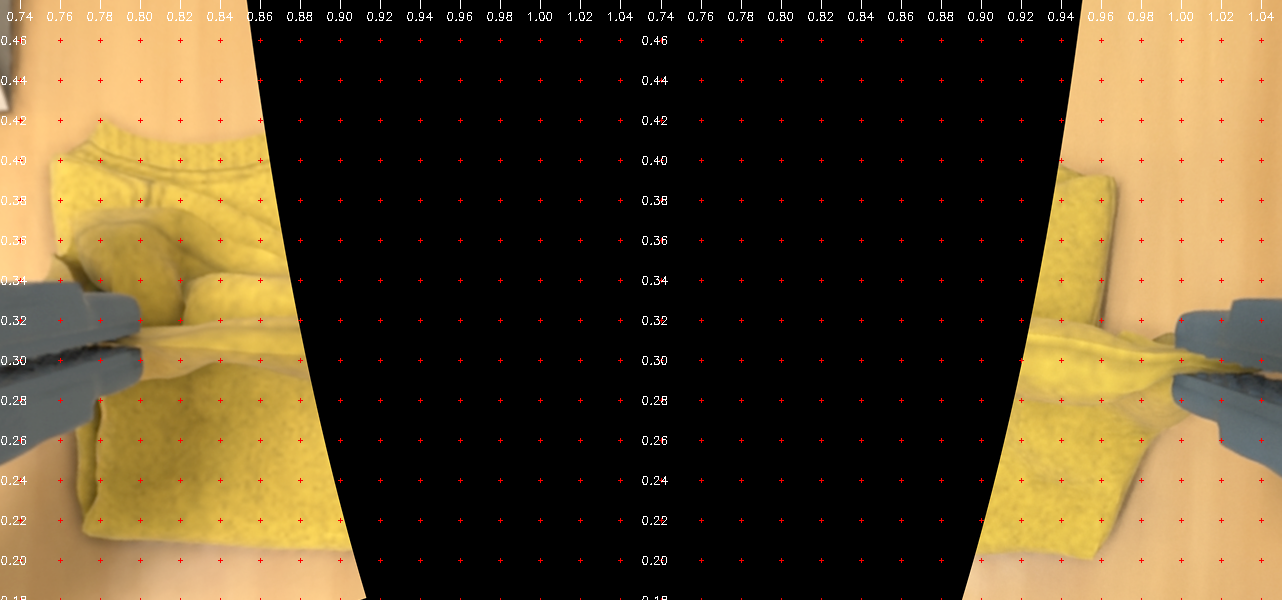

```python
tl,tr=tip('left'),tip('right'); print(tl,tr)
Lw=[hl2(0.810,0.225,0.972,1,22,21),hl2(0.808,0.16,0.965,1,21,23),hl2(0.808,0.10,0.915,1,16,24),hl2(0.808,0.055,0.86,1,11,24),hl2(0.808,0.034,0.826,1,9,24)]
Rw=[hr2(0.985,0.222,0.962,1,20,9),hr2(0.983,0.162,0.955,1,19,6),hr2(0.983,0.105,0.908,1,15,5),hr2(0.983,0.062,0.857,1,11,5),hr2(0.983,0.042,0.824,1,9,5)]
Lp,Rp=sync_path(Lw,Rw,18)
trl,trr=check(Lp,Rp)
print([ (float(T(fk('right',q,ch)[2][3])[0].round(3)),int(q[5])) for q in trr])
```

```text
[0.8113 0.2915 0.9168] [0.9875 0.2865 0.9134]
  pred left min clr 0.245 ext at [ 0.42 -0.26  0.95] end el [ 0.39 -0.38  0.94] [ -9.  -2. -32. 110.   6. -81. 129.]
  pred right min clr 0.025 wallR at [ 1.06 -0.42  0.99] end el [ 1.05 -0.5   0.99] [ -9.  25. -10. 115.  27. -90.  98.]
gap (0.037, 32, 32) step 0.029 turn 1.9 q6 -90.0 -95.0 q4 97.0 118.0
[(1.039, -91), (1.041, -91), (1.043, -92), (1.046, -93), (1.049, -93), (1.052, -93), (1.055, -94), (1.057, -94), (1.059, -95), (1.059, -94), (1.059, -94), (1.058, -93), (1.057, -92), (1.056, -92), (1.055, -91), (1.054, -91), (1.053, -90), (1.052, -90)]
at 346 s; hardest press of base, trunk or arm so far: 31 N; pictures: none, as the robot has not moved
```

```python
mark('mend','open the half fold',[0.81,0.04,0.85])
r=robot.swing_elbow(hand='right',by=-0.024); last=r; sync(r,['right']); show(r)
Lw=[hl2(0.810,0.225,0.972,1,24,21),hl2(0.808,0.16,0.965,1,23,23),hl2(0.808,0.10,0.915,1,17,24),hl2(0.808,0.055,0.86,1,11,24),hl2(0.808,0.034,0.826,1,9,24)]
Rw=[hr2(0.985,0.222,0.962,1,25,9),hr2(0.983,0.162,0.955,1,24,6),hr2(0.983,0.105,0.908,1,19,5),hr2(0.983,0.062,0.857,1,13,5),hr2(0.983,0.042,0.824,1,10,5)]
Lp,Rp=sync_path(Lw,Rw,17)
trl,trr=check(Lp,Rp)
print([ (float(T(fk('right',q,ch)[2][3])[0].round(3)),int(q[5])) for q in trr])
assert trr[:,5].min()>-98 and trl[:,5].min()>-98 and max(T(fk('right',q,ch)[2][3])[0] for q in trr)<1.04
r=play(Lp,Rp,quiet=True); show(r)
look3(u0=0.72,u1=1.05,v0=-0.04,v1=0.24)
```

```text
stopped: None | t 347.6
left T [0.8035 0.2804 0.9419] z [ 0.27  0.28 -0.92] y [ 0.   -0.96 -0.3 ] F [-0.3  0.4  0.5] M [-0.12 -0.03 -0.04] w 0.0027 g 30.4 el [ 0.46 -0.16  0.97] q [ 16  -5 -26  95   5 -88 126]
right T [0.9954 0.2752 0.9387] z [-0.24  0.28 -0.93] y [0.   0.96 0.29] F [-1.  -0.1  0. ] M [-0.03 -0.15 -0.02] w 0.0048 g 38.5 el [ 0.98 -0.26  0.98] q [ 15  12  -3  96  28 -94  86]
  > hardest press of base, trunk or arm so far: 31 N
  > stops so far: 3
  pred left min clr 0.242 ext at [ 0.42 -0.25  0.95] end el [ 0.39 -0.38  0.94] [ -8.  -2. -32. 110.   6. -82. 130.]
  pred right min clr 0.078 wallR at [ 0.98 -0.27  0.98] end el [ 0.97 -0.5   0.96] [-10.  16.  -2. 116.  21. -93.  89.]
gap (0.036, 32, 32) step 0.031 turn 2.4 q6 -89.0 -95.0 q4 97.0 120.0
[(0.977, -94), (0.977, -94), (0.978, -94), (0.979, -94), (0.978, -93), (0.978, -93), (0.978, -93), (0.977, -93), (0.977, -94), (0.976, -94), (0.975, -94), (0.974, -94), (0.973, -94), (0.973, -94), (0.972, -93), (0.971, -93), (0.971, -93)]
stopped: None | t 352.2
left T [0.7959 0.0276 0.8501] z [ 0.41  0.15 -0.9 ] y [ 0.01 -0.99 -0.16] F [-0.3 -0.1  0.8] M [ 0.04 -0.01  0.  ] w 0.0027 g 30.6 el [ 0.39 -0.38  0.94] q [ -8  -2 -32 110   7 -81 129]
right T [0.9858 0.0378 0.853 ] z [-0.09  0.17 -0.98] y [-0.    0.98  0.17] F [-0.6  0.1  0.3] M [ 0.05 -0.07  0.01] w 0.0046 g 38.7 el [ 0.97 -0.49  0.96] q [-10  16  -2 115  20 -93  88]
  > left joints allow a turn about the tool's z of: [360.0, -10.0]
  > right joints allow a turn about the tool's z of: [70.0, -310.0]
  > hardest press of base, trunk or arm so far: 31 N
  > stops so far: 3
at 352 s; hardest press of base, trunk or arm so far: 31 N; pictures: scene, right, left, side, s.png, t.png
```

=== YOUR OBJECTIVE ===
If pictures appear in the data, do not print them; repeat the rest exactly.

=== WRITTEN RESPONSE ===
```python
tl,tr=tip('left'),tip('right'); print(tl,tr)
Lw=[hl2(0.810,0.225,0.972,1,22,21),hl2(0.808,0.16,0.965,1,21,23),hl2(0.808,0.10,0.915,1,16,24),hl2(0.808,0.055,0.86,1,11,24),hl2(0.808,0.034,0.826,1,9,24)]
Rw=[hr2(0.985,0.222,0.962,1,20,9),hr2(0.983,0.162,0.955,1,19,6),hr2(0.983,0.105,0.908,1,15,5),hr2(0.983,0.062,0.857,1,11,5),hr2(0.983,0.042,0.824,1,9,5)]
Lp,Rp=sync_path(Lw,Rw,18)
trl,trr=check(Lp,Rp)
print([ (float(T(fk('right',q,ch)[2][3])[0].round(3)),int(q[5])) for q in trr])
```

```text
[0.8113 0.2915 0.9168] [0.9875 0.2865 0.9134]
  pred left min clr 0.245 ext at [ 0.42 -0.26  0.95] end el [ 0.39 -0.38  0.94] [ -9.  -2. -32. 110.   6. -81. 129.]
  pred right min clr 0.025 wallR at [ 1.06 -0.42  0.99] end el [ 1.05 -0.5   0.99] [ -9.  25. -10. 115.  27. -90.  98.]
gap (0.037, 32, 32) step 0.029 turn 1.9 q6 -90.0 -95.0 q4 97.0 118.0
[(1.039, -91), (1.041, -91), (1.043, -92), (1.046, -93), (1.049, -93), (1.052, -93), (1.055, -94), (1.057, -94), (1.059, -95), (1.059, -94), (1.059, -94), (1.058, -93), (1.057, -92), (1.056, -92), (1.055, -91), (1.054, -91), (1.053, -90), (1.052, -90)]
at 346 s; hardest press of base, trunk or arm so far: 31 N; pictures: none, as the robot has not moved
```

```python
mark('mend','open the half fold',[0.81,0.04,0.85])
r=robot.swing_elbow(hand='right',by=-0.024); last=r; sync(r,['right']); show(r)
Lw=[hl2(0.810,0.225,0.972,1,24,21),hl2(0.808,0.16,0.965,1,23,23),hl2(0.808,0.10,0.915,1,17,24),hl2(0.808,0.055,0.86,1,11,24),hl2(0.808,0.034,0.826,1,9,24)]
Rw=[hr2(0.985,0.222,0.962,1,25,9),hr2(0.983,0.162,0.955,1,24,6),hr2(0.983,0.105,0.908,1,19,5),hr2(0.983,0.062,0.857,1,13,5),hr2(0.983,0.042,0.824,1,10,5)]
Lp,Rp=sync_path(Lw,Rw,17)
trl,trr=check(Lp,Rp)
print([ (float(T(fk('right',q,ch)[2][3])[0].round(3)),int(q[5])) for q in trr])
assert trr[:,5].min()>-98 and trl[:,5].min()>-98 and max(T(fk('right',q,ch)[2][3])[0] for q in trr)<1.04
r=play(Lp,Rp,quiet=True); show(r)
look3(u0=0.72,u1=1.05,v0=-0.04,v1=0.24)
```

```text
stopped: None | t 347.6
left T [0.8035 0.2804 0.9419] z [ 0.27  0.28 -0.92] y [ 0.   -0.96 -0.3 ] F [-0.3  0.4  0.5] M [-0.12 -0.03 -0.04] w 0.0027 g 30.4 el [ 0.46 -0.16  0.97] q [ 16  -5 -26  95   5 -88 126]
right T [0.9954 0.2752 0.9387] z [-0.24  0.28 -0.93] y [0.   0.96 0.29] F [-1.  -0.1  0. ] M [-0.03 -0.15 -0.02] w 0.0048 g 38.5 el [ 0.98 -0.26  0.98] q [ 15  12  -3  96  28 -94  86]
  > hardest press of base, trunk or arm so far: 31 N
  > stops so far: 3
  pred left min clr 0.242 ext at [ 0.42 -0.25  0.95] end el [ 0.39 -0.38  0.94] [ -8.  -2. -32. 110.   6. -82. 130.]
  pred right min clr 0.078 wallR at [ 0.98 -0.27  0.98] end el [ 0.97 -0.5   0.96] [-10.  16.  -2. 116.  21. -93.  89.]
gap (0.036, 32, 32) step 0.031 turn 2.4 q6 -89.0 -95.0 q4 97.0 120.0
[(0.977, -94), (0.977, -94), (0.978, -94), (0.979, -94), (0.978, -93), (0.978, -93), (0.978, -93), (0.977, -93), (0.977, -94), (0.976, -94), (0.975, -94), (0.974, -94), (0.973, -94), (0.973, -94), (0.972, -93), (0.971, -93), (0.971, -93)]
stopped: None | t 352.2
left T [0.7959 0.0276 0.8501] z [ 0.41  0.15 -0.9 ] y [ 0.01 -0.99 -0.16] F [-0.3 -0.1  0.8] M [ 0.04 -0.01  0.  ] w 0.0027 g 30.6 el [ 0.39 -0.38  0.94] q [ -8  -2 -32 110   7 -81 129]
right T [0.9858 0.0378 0.853 ] z [-0.09  0.17 -0.98] y [-0.    0.98  0.17] F [-0.6  0.1  0.3] M [ 0.05 -0.07  0.01] w 0.0046 g 38.7 el [ 0.97 -0.49  0.96] q [-10  16  -2 115  20 -93  88]
  > left joints allow a turn about the tool's z of: [360.0, -10.0]
  > right joints allow a turn about the tool's z of: [70.0, -310.0]
  > hardest press of base, trunk or arm so far: 31 N
  > stops so far: 3
at 352 s; hardest press of base, trunk or arm so far: 31 N; pictures: scene, right, left, side, s.png, t.png
```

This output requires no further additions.